A mass is suspended separately by two different springs in successive order then time periods is $t_1$ and $t_2$ respectively. If it is connected by both spring as shown in figure then time period is $t_0$, the correct relation is

The correct option is D $t_0^{-2}=t_1^{-2}+t_2^{-2}$

The time period of a spring mass system as shown in figure 1 is given by
$T=2\pi \sqrt{\frac{m}{k}}$,
where k is the spring constant.

$\therefore t_1=2\pi \sqrt{\frac{m}{k_1}}....\left(i\right)$ and

$t_2=2\pi \sqrt{\frac{m}{k_2}}...\left(ii\right)$



Now, when they are connected in parallel as shown in figure 2(a), the system can be replaced by a single spring of spring constant, $k_{eff}=k_1+k_2$, as shown in figure 2(b).

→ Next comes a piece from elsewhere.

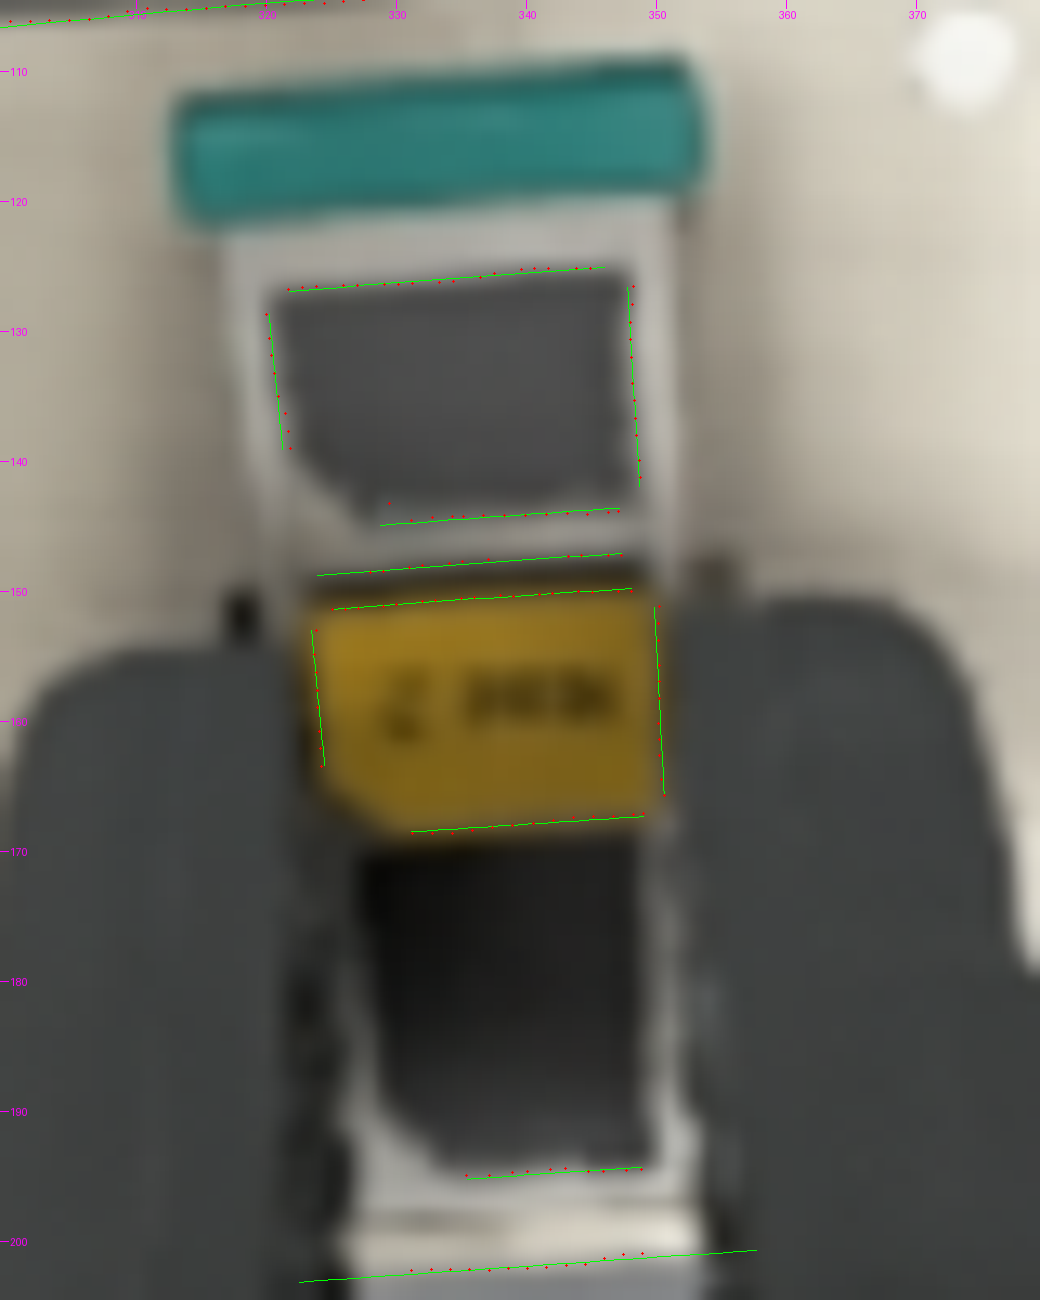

Since $mg=k_{1}x+k_{2}x=k_{eff}x$

$\therefore t_0=2\pi \sqrt{\frac{m}{k_{eff}}}=2\pi \sqrt{\frac{m}{(k_1+k_2)}}...\left(iii\right)$,

From $\left(i\right)\frac{1}{t_1^2}=\frac{1}{4{\pi }^2}\times \frac{k_1}{m}....\left(iv\right)$,

From (ii), $\frac{1}{t_2^2}=\frac{1}{4{\pi }^2}\times \frac{k_2}{m}....\left(v\right)$,

From (iii), $\frac{1}{t_0^2}=\frac{1}{4{\pi }^2}\times \frac{k_1+k_2}{m}....\left(vi\right)$,

From equations (iv) , (v) and (vi)

$\frac{1}{t_1^2}+\frac{1}{t_2^2}=\frac{1}{t_0^2};\therefore t_0^{-2}=t_1^{-2}+t_2^{-2}$
Hence, option $\left(B\right)$ is correct.